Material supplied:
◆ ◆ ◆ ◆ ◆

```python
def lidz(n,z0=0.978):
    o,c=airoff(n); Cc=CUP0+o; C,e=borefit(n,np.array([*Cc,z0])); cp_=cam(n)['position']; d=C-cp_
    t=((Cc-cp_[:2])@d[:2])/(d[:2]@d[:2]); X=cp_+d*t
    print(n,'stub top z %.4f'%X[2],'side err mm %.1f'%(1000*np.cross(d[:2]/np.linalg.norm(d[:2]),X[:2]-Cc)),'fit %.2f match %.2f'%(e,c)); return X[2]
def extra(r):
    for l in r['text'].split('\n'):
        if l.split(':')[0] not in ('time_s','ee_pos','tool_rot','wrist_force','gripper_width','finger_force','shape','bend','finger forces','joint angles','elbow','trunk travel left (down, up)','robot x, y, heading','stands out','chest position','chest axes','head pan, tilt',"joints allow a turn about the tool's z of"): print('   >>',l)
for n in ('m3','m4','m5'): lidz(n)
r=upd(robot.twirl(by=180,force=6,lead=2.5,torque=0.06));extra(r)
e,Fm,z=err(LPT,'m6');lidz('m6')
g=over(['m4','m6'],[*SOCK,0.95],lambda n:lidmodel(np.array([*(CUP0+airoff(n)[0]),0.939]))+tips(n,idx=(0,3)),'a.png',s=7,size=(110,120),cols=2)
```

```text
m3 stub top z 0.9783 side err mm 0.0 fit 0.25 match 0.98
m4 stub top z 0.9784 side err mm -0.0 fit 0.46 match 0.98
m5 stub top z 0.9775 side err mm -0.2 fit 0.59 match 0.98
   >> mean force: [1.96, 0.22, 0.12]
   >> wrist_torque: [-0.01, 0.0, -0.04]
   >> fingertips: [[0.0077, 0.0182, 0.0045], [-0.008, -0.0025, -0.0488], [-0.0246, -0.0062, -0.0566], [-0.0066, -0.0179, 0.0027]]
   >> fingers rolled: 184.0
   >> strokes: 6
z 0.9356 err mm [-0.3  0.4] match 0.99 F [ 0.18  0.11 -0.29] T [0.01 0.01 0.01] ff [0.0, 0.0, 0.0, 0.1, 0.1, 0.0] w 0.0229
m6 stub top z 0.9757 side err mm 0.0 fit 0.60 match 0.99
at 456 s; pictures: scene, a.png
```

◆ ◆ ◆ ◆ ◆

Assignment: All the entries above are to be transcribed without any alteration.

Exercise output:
```python
def lidz(n,z0=0.978):
    o,c=airoff(n); Cc=CUP0+o; C,e=borefit(n,np.array([*Cc,z0])); cp_=cam(n)['position']; d=C-cp_
    t=((Cc-cp_[:2])@d[:2])/(d[:2]@d[:2]); X=cp_+d*t
    print(n,'stub top z %.4f'%X[2],'side err mm %.1f'%(1000*np.cross(d[:2]/np.linalg.norm(d[:2]),X[:2]-Cc)),'fit %.2f match %.2f'%(e,c)); return X[2]
def extra(r):
    for l in r['text'].split('\n'):
        if l.split(':')[0] not in ('time_s','ee_pos','tool_rot','wrist_force','gripper_width','finger_force','shape','bend','finger forces','joint angles','elbow','trunk travel left (down, up)','robot x, y, heading','stands out','chest position','chest axes','head pan, tilt',"joints allow a turn about the tool's z of"): print('   >>',l)
for n in ('m3','m4','m5'): lidz(n)
r=upd(robot.twirl(by=180,force=6,lead=2.5,torque=0.06));extra(r)
e,Fm,z=err(LPT,'m6');lidz('m6')
g=over(['m4','m6'],[*SOCK,0.95],lambda n:lidmodel(np.array([*(CUP0+airoff(n)[0]),0.939]))+tips(n,idx=(0,3)),'a.png',s=7,size=(110,120),cols=2)
```

```text
m3 stub top z 0.9783 side err mm 0.0 fit 0.25 match 0.98
m4 stub top z 0.9784 side err mm -0.0 fit 0.46 match 0.98
m5 stub top z 0.9775 side err mm -0.2 fit 0.59 match 0.98
   >> mean force: [1.96, 0.22, 0.12]
   >> wrist_torque: [-0.01, 0.0, -0.04]
   >> fingertips: [[0.0077, 0.0182, 0.0045], [-0.008, -0.0025, -0.0488], [-0.0246, -0.0062, -0.0566], [-0.0066, -0.0179, 0.0027]]
   >> fingers rolled: 184.0
   >> strokes: 6
z 0.9356 err mm [-0.3  0.4] match 0.99 F [ 0.18  0.11 -0.29] T [0.01 0.01 0.01] ff [0.0, 0.0, 0.0, 0.1, 0.1, 0.0] w 0.0229
m6 stub top z 0.9757 side err mm 0.0 fit 0.60 match 0.99
at 456 s; pictures: scene, a.png
```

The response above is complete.